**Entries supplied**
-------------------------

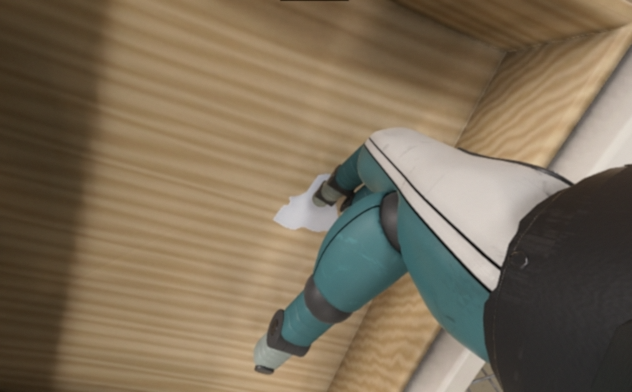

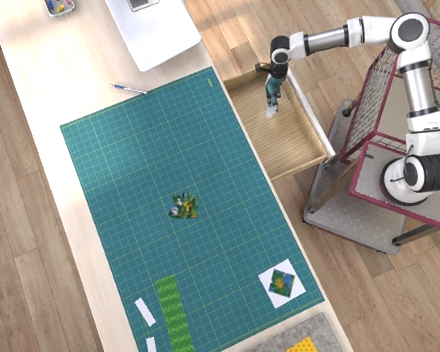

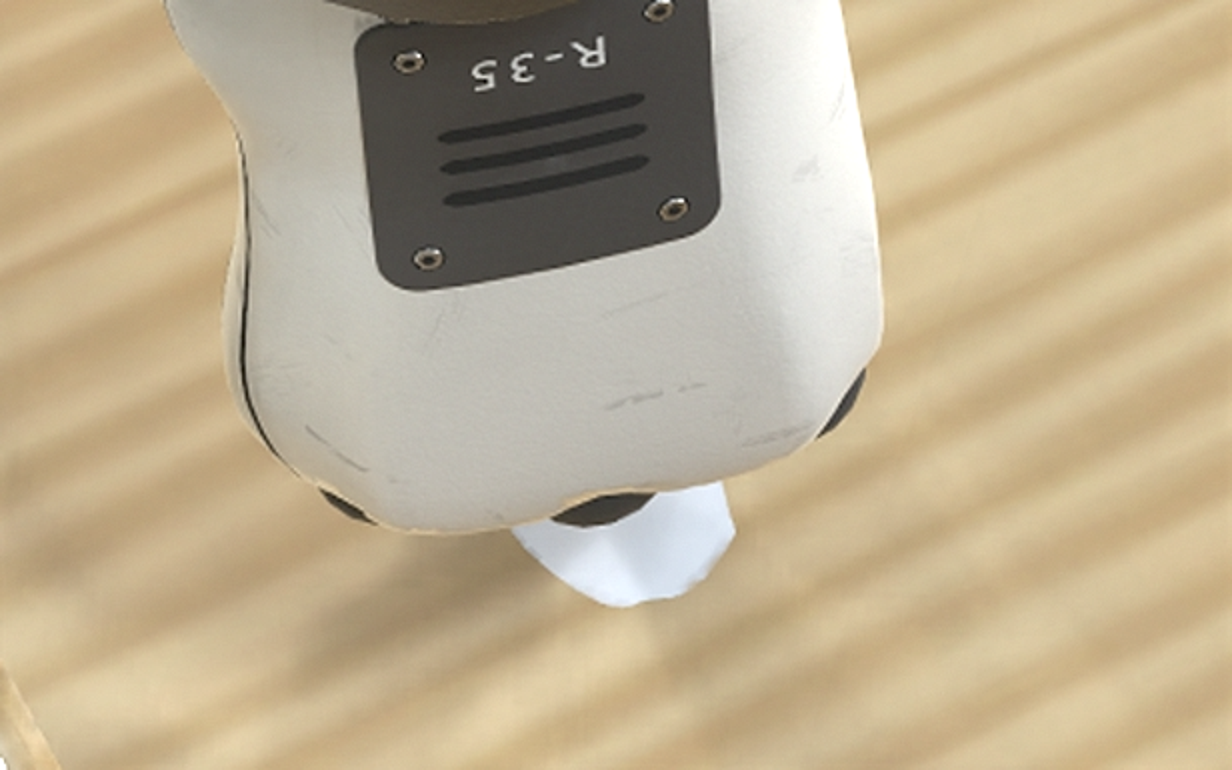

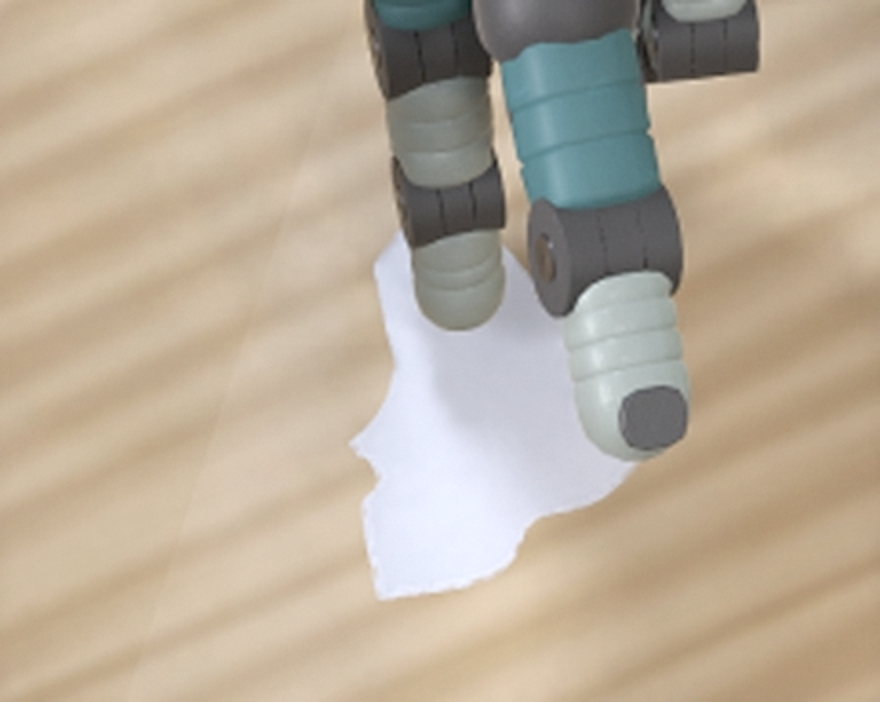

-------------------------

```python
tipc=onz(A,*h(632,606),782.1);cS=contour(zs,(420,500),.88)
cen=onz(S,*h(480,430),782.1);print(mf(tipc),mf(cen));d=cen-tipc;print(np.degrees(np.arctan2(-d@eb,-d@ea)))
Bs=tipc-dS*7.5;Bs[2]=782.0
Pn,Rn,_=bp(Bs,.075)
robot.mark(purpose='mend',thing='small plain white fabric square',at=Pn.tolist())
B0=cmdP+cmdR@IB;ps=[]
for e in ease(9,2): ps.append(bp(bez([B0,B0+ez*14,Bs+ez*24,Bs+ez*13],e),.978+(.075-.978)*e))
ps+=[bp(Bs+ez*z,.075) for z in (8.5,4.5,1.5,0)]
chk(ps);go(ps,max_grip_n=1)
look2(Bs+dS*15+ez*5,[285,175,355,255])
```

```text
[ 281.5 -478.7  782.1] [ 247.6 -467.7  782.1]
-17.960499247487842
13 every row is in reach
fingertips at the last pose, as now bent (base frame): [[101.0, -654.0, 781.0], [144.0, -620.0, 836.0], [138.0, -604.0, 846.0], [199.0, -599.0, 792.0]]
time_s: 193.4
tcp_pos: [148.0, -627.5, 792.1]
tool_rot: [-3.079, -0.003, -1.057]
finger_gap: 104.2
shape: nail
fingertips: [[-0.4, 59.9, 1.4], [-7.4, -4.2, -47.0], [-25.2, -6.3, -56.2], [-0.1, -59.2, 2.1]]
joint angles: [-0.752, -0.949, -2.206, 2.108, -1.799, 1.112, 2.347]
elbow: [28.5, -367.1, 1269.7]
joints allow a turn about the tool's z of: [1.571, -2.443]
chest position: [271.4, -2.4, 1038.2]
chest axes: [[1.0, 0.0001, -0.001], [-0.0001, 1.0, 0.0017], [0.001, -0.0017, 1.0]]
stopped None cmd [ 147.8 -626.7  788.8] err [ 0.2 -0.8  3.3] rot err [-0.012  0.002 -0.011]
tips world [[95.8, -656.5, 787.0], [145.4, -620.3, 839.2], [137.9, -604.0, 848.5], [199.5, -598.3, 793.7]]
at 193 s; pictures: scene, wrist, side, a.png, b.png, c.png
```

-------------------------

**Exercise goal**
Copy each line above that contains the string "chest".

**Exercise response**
chest position: [271.4, -2.4, 1038.2]
chest axes: [[1.0, 0.0001, -0.001], [-0.0001, 1.0, 0.0017], [0.001, -0.0017, 1.0]]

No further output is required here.